A gamut of conflicting judgments by the High Courts in India exists on the issue of arbitrability of lease disputes. In July 2013 in the case of Sulochana v Harish Rawtani the Andhra Pradesh High Court held that disputes related to lease deed, governed by TP Act would be non-arbitrable as laid in Booz Allen. The court reasoned that just like how matters related to tenant eviction cannot be arbitrable similarly lease deed fall under the TP Act and therefore cannot be subjected to Arbitration. In April 2015, the Calcutta High Court in Ambuja Neotia Holdings Pvt. Ltd v. M/s Planet M Retail Ltd. held that lease deeds under TP Act were arbitrable as it is not a special statute. However, a case by case approach to determine the effect of the action is highly vulnerable as this makes the predictability in governance difficult and leads to dilution of the economic basis of law. Therefore, to lay rest these ambiguities the Supreme Court in October 2017 in the Himangi Enterprise v Kamaljeet Singh Alhuwalia case, ruled out that parties cannot enforce arbitration as disputes under the TP Act has to be tried by a public court as laid in the Booz Allen Judgement and the matter should be heard in a civil court.

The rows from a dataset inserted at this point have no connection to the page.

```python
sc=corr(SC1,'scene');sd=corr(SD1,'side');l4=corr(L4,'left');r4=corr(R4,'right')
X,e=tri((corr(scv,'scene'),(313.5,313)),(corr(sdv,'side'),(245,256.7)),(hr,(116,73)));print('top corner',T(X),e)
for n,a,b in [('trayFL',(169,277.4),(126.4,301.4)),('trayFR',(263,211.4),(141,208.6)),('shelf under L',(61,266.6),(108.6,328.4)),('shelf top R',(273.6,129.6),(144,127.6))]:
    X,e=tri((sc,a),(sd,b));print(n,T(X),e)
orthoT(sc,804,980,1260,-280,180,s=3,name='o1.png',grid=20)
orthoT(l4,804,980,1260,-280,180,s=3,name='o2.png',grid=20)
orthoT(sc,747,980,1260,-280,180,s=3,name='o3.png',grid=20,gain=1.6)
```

However, in February 2019, the Supreme Court in the case of Vidya Drolia and Ors v Durga Trading Corporation considered an appeal to a tenancy agreement that had an arbitration clause. The court reasoned out that there was nothing in the act to show that a dispute concerning lease cannot be arbitrated in India. The court elucidated that it is imperative to look at a statute as a whole while considering the arbitrability of a certain matter. They carefully compared the Transfer of Property Act along with the Indian Trust Act and the Specific Relief Act. They further explained that The Indian Trust Act specifically mentions the courts as its only redressal forum. However, the Specific Relief Act is silent on this provision and therefore arbitration cannot be excluded. Similarly, TP Act runs parallel on this regard since it does not explicitly exclude arbitration.

The Supreme Court did not agree with the reasoning given in Himangi Enterprise and therefore the case and issue of arbitrability have been now referred to a larger three-judge bench of the Supreme Court of India.


While the decision of Vidya Drolia is not binding per se, it has expanded the horizon of the Indian Arbitrability Jurisprudence by giving wholesome reasoning about the situation present in the country. Moreover, by dismantling the foundation in Himangi Enterprise, Vidya Drolia has affirmed its dictum for the future.

The court has excellently articulated instances where arbitration is excluded by necessary implication. It has further set a scheme to show how statutes can be wholly incompatible with arbitration as a redressal mechanism. Furthermore, lease agreements are based on the long-standing commercial relationship between the lessor and the lessee. Litigation as a recourse will have a cascading effect on the business, the relationship, time, and money. With the real estate market growing rampantly in the past two decades, it is necessary to not take futile measures to redress a dispute.

Over 3.7 million cases are pending before different High Courts and District and Taluka courts according to National Judicial Data Grid (NJDG). The mounting number of cases show that if an Alternate Dispute Resolution process like Arbitration is not accepted, the Judiciary will succumb under its own weight. It is essential for the Central and State Government to understand the dire consequences of the prolonged judicial process. Our country has no dearth of laws to protect the rights of its citizens, however, the problem has always been with the implementation and execution of these laws. The only solution to this is by a pro-efficient judicial system backed by Arbitration and other dispute resolution mechanisms. The need to have a holistic method to evaluate cases under the current law has increased manifold with the upward trajectory of cases being registered on a day to day basis.  Thus, for this, there is a need to re-evaluate the fundamentals laid in the preceding judgments or to reform the current laws so as to fill in the lacuna and strengthen the judicial proceedings in India.